« Le les administrations ne sont pas encore prêtes pour la diversité religieusedans notre pays », déclare Mohamed Chaib, chef de la communauté islamique Amis de la Paix, en Trinitat Vieille. Il fait référence à la file incessante de personnes qui, pendant deux heures, défilent devant la mosquée pour accéder au fleuve.livraison de nourriture effectués par l'entité pendant les jours de Ramadan. « La majorité sont des gens qui vivent dans la rue ou sans ressources et services sociaux, qui ne s'adaptent pas et ne pensent pas au Ramadan », poursuit Chaib, également éducateur social.
« Nous avons réalisé que le les gens qui dépendent de l'administration –ceux qui vivent dans des refuges ou ceux qui dorment dans la rue ou dans des colonies et fréquentent les soupes populaires– ils ne peuvent pas faire le Ramadan« , dit Chaib. Ni les horaires ni le type de nourriture ne sont adaptés aux usagers qui suivent le jeûne. » S'ils ne pouvaient pas venir ici, ils mangeraient mal, n'importe quoi, et c'est un risque pour la santé : si vous mangez peu et jeûnez pendant 30 jours, au moment des repas, il faut bien le faire », insiste-t-il.
Mosquées et livraisons de nourriture
Il n'est pas surprenant que pendant les jours du Ramadan, tous les mosquées qui organisent des livraisons de nourriture sont complet Un autre exemple est la distribution solidaire réalisée par l'Associació de Dones Marroquines, à Ciutat Vella, où se rassemblent également des centaines de sans-abri. Ou encore celui organisé par la mosquée du Clot. « À l'heure actuelle, nous sommes la communauté qui soutient cela, mais les administrations doivent garantir le Liberté de religion et donc s'adapter aux rites et aux traditions que les gens veulent suivre », insiste Chaib. En outre, il souligne que de plus en plus de musulmans nés en Espagne ont pleinement le droit de célébrer cette tradition religieuse.

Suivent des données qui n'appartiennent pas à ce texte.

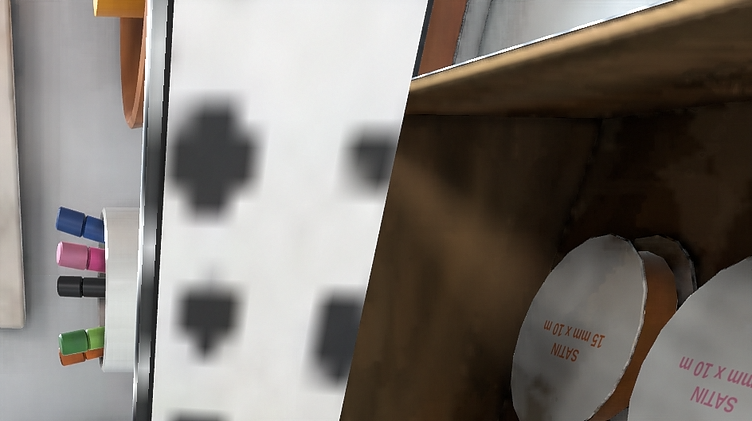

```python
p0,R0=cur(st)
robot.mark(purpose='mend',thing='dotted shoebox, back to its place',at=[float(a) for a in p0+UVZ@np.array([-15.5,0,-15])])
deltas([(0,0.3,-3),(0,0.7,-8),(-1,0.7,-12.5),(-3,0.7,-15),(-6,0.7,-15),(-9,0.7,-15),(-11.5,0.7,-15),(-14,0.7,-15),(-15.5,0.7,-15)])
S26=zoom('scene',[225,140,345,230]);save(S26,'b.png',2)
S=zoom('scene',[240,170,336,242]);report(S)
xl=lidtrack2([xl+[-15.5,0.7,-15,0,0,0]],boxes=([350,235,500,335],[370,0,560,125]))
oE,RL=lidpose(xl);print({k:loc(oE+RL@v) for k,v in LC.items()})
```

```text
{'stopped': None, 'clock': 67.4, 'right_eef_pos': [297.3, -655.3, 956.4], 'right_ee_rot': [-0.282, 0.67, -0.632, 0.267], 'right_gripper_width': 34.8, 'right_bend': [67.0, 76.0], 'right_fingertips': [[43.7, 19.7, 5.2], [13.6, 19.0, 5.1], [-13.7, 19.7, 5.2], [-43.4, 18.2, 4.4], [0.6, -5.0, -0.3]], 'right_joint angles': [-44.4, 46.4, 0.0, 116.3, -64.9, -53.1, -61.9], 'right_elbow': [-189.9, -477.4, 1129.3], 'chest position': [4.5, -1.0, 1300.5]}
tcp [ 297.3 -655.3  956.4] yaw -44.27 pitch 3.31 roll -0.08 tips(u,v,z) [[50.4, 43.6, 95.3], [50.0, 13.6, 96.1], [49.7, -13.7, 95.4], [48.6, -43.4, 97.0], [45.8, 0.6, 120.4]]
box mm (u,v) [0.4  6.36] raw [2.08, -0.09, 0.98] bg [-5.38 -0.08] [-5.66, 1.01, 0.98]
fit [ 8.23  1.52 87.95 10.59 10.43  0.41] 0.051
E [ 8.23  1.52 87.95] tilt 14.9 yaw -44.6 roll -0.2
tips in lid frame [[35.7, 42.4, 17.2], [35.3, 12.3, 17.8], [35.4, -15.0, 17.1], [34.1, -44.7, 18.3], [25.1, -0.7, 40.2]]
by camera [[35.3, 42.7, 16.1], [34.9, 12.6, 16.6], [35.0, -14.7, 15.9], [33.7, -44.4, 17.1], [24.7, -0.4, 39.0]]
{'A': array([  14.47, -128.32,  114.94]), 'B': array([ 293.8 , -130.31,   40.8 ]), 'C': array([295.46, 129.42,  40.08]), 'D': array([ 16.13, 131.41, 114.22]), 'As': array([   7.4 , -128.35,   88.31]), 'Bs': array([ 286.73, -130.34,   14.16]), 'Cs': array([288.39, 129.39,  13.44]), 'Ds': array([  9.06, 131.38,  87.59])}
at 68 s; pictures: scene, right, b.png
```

L'adaptation au Ramadan par les services sociaux n'est qu'un des problèmes que l'administration doit corriger pour s'adapter à la réalité de la situation. Musulmans en Catalogne, souligne Chaïb. Selon les dernières données, Ils représentent 8% de la population et dépassent déjà le demi-million de Catalans.
Cimetières
Un autre problème majeur que la pandémie a révélé et qui n’a pas encore été résolu est le manque de cimetières où enterrer selon la tradition de l’Islam. Ceux qui veulent être enterrés selon la foi musulmane doivent le faire sous terre et en direction de La Mecque. Il s'agit d'un concours municipal. Plusieurs mairies catalanes ont déjà commencé à prendre des mesures dans ce sens, mais d'autres refusent de le faire, comme c'est le cas de Ripoll. C'est une question qui inquiète la communauté islamique, car de plus en plus de migrants souhaitent être enterrés en Catalogne au lieu d'être rapatriés dans leur pays, comme c'était l'habitude.
Autre question en suspens : la réglementation du sacrifice de l'agneau, l'autre grande fête musulmane comparable au Ramadan. La tradition musulmane dit que les chefs de famille doivent tuer un agneau selon le rituel halal, puis le consommer en communauté. Aujourd’hui, selon la législation sanitaire, il est impossible de pratiquer et quiconque le pratique s’expose à des amendes et des sanctions.
J'essaie d'être d'accord
En effet, en 2019, le ministère de l'Agriculture a tenté de conclure un accord sur cette question avec le soutien des éleveurs de Catalogne. En ce sens, les musulmans ont reçu des outils pour mener à bien leur tradition et, en même temps, la vente et la consommation de produits locaux ont été garanties, donnant de l'air au secteur. Cet accord a finalement fini dans un tiroir.
Ce sont quelques-unes des questions que la communauté musulmane souhaite aborder afin que la législation soit conforme à ses droits religieux. Ils le font avec une force croissante, sachant que de nombreux jeunes musulmans nés ici ont le sentiment que l'administration les traite comme des citoyens de seconde zone en raison de leurs convictions. C'est pourquoi ils ont commencé à s'organiser. « Nous voulons que nos voix soient entendues et que nos droits soient respectés », ont-ils récemment expliqué dans une interview accordée à ce journal.